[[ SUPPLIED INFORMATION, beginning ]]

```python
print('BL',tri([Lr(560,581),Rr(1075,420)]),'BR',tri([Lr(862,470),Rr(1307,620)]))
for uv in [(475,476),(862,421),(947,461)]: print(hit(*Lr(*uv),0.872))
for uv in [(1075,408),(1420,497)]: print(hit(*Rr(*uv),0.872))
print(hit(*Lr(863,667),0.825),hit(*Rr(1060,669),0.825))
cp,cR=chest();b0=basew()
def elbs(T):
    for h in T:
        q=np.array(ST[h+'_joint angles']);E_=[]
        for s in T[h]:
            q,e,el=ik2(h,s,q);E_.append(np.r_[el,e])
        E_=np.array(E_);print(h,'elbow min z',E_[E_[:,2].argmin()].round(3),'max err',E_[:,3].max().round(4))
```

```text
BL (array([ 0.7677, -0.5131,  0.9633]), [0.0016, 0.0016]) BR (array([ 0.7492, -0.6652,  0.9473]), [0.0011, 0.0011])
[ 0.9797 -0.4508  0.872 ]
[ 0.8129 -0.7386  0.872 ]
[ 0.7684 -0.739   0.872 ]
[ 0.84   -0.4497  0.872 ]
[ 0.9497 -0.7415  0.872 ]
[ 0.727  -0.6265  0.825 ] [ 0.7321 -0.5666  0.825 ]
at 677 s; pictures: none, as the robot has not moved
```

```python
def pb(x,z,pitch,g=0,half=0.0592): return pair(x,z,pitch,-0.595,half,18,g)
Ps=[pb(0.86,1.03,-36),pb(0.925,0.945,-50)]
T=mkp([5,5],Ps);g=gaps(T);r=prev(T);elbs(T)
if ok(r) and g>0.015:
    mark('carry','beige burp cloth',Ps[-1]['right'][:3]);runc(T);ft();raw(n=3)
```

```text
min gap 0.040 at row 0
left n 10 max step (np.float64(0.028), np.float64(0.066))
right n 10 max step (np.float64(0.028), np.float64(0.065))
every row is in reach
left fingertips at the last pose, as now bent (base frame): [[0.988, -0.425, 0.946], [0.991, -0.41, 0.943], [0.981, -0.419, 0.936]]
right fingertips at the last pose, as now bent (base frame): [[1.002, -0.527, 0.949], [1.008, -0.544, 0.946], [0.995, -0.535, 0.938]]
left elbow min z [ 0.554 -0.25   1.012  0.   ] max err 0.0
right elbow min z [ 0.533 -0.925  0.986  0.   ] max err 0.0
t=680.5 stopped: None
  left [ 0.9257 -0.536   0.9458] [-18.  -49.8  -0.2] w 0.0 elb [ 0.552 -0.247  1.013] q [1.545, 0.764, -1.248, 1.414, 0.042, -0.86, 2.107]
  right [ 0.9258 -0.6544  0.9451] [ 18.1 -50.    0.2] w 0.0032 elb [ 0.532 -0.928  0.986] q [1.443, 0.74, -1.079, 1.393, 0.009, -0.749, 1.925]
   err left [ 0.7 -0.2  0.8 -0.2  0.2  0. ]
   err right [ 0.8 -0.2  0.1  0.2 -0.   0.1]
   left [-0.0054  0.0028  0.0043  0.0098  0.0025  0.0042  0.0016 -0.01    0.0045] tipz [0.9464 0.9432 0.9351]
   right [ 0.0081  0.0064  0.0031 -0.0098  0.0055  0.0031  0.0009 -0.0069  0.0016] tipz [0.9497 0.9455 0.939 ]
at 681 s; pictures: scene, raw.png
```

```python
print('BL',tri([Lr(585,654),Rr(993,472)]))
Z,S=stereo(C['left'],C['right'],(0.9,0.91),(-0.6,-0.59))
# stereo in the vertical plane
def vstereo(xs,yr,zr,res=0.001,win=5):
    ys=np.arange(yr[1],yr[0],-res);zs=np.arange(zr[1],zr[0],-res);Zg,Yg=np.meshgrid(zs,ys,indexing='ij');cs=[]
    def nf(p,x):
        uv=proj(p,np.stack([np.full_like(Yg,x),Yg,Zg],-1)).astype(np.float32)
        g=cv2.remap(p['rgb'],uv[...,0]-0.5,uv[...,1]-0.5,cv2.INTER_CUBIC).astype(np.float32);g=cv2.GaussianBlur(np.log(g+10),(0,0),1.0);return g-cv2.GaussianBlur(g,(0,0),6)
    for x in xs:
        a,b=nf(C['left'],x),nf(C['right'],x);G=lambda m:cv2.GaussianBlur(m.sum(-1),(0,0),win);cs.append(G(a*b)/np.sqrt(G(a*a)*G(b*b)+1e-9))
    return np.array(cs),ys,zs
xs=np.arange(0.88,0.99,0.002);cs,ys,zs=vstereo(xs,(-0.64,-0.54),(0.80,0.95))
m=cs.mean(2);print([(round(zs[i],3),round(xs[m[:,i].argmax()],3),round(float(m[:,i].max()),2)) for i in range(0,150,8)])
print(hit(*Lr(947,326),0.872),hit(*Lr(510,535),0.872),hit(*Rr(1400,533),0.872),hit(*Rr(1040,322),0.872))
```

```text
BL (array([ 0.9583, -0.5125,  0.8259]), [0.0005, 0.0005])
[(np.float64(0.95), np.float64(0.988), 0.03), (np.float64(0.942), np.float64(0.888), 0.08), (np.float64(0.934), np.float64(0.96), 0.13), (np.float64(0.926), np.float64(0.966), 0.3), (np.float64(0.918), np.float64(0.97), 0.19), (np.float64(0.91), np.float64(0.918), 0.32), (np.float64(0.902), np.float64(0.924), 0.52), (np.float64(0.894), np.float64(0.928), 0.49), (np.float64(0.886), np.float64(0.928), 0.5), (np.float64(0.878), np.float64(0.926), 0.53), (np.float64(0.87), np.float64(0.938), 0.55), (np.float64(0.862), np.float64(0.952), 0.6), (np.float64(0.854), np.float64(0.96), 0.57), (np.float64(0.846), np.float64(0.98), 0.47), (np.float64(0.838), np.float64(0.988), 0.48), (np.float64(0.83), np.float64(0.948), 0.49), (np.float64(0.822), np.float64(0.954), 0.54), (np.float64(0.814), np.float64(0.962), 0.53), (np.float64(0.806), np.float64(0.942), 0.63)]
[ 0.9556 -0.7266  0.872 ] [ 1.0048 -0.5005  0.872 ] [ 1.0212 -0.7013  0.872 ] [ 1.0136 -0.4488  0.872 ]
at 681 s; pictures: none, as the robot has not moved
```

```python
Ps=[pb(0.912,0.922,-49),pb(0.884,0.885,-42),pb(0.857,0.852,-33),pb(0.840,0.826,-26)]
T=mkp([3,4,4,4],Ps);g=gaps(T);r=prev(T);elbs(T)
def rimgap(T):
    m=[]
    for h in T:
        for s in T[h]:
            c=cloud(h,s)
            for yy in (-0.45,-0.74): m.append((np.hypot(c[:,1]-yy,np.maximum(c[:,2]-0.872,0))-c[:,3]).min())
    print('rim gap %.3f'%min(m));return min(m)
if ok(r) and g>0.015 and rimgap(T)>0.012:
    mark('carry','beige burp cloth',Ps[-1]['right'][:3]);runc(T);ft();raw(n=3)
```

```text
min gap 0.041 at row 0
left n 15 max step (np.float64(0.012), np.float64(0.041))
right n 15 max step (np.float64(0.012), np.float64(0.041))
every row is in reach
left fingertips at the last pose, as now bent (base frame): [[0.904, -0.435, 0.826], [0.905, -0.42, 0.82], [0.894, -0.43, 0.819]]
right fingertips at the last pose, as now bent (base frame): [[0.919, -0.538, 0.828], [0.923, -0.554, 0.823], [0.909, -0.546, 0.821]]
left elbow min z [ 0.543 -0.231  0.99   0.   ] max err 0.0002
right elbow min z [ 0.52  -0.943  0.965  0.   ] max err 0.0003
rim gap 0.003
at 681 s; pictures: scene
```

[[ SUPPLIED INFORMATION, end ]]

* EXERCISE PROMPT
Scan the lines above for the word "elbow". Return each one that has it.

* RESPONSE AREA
        E_=np.array(E_);print(h,'elbow min z',E_[E_[:,2].argmin()].round(3),'max err',E_[:,3].max().round(4))
left elbow min z [ 0.554 -0.25   1.012  0.   ] max err 0.0
right elbow min z [ 0.533 -0.925  0.986  0.   ] max err 0.0
left elbow min z [ 0.543 -0.231  0.99   0.   ] max err 0.0002
right elbow min z [ 0.52  -0.943  0.965  0.   ] max err 0.0003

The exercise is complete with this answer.